RateMyProfessors.com Is Dropping The "Hotness" Rating After Professors Called It Sexist

"Life is hard enough for female professors. Your 'chili pepper' rating of our 'hotness' is obnoxious and utterly irrelevant to our teaching."

RateMyProfessors.com dropped its "hotness" rating on Thursday after professors complained that it was sexist, a spokesperson confirmed to BuzzFeed News.

The MTV-owned website, which has been around since 1999, allows college students to publicly rate their professors on a number of traits, including quality and difficulty, as well as a number of descriptors such as "amazing lectures" and "beware of pop quizzes."

Additionally, students can rate the professor on their "hotness," as indicated by a red chili pepper icon.

The pepper has been a long-standing feature of the site, and Rate My Professors even published lists of the "hottest professors" across the country every academic year between 2009 and 2017.

On Tuesday, BethAnn McLaughlin, a neurology professor at Vanderbilt University, tweeted a complaint about the long-standing feature.

Dear @ratemyprofessor Life is hard enough for female professors. Your 'chili pepper' rating of our 'hotness' is obnoxious and utterly irrelevant to our teaching. Please remove it because #TimesUP and you need to do better. Thanks, Female College Prof

"Dear @ratemyprofessor," McLaughlin wrote. "Life is hard enough for female professors. Your 'chili pepper' rating of our 'hotness' is obnoxious and utterly irrelevant to our teaching. Please remove it because #TimesUP and you need to do better."

After McLaughlin's tweet went viral, many other professors chimed in and called for Rate My Professors to remove the chili pepper.

The chili pepper is incredibly creepy and frankly, it makes the job of being taken seriously that much harder for women and young faculty, in my experiences. Please remove it, @ratemyprofessor. Outward appearances have NO bearing on teaching. #college #HigherEducation #academia https://t.co/iplG3Jbaea

"I would prefer my student respect my brain than my hotness," one professor tweeted.

I agree. I was sharing with high school students yesterday how difficult it is for female professors as we are often scrutinized and criticized for our appearance (including attire) much more than male professors are. I would prefer my student respect my brain than my hotness. https://t.co/mWTj2bGFbK

"It's annoying as a Male prof," another tweeted. "Can't imagine how unsettling it would be as a female prof."

It's annoying as a Male prof. Cant imagine how unsettling it would be as a female prof. https://t.co/Bjqe3B0HIW

Many professors called for a boycott of the website until it removed the feature.

This is indeed ridiculous - it is time for a full boycott of @ratemyprofessor until the remove the entire system of rating profs by appearance https://t.co/bMnX4t6bkm

In an interview with BuzzFeed News on Wednesday, McLaughlin called the rating system "blatantly sexist."
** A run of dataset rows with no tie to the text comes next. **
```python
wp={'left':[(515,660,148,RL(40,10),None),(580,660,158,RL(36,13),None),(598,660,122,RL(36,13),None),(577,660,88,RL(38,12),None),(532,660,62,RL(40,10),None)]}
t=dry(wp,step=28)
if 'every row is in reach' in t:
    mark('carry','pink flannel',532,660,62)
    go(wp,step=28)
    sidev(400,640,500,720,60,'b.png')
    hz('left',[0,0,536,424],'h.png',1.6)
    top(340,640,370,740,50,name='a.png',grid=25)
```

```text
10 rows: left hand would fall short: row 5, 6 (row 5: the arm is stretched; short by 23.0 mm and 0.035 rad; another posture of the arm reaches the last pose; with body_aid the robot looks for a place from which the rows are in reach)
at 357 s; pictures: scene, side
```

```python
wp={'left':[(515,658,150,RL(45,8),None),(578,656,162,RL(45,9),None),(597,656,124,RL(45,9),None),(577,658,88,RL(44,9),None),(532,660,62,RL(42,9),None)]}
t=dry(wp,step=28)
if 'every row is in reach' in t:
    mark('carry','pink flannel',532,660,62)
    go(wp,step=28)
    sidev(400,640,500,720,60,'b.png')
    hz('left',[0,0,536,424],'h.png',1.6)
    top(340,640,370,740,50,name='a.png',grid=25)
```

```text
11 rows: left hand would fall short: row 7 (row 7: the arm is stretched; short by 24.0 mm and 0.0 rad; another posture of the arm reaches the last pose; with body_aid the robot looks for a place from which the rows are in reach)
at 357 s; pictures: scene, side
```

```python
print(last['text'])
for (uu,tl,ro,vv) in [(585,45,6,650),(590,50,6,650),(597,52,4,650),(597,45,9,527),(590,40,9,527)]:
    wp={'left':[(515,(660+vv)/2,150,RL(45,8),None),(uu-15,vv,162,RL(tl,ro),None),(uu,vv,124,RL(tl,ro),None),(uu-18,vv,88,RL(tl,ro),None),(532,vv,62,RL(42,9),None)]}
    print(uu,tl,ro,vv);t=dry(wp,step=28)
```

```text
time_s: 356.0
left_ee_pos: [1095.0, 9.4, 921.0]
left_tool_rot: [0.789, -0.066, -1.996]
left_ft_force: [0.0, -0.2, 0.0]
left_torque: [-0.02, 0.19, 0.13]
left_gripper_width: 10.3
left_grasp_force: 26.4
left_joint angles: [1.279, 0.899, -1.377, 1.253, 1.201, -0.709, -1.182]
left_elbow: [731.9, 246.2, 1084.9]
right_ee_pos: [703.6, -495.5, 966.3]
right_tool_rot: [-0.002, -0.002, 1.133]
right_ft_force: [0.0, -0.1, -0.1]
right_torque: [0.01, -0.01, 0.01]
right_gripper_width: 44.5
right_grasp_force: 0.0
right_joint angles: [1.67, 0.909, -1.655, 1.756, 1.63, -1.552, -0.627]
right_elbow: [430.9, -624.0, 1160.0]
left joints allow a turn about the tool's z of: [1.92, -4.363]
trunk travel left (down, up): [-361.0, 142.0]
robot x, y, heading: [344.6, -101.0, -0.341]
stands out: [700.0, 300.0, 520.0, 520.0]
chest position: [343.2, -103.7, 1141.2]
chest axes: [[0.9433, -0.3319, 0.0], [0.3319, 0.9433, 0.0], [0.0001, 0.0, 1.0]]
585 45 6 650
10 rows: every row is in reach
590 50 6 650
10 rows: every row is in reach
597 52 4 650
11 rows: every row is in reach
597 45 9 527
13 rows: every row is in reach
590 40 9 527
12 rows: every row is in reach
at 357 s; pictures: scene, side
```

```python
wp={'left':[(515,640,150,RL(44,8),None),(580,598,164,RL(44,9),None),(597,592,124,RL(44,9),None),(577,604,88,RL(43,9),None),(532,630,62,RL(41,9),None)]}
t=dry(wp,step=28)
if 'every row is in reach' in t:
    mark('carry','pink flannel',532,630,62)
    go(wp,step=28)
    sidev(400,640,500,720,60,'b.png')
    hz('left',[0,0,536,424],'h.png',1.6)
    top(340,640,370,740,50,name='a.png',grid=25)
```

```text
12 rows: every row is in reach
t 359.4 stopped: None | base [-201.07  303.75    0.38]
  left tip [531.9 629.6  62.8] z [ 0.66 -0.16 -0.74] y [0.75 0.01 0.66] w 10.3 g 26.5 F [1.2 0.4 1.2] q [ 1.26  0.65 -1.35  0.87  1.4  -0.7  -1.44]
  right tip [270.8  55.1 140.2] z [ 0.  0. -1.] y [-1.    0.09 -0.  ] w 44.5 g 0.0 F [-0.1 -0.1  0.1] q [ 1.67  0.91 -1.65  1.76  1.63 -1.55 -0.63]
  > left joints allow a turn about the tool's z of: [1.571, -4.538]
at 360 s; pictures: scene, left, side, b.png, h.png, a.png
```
McLaughlin is not listed on the website because her teaching consists of smaller group mentorship rather than large classroom settings, she said.

Still, she's seen the "hotness" rating affect many of her female colleagues negatively, she said.

"Some of my friends who had taught previously and meet the criteria for quote-unquote hotness ... that's not always a badge of honor," she said. "They're often targets of comments about how they look and how they dress, and it undermines their credibility."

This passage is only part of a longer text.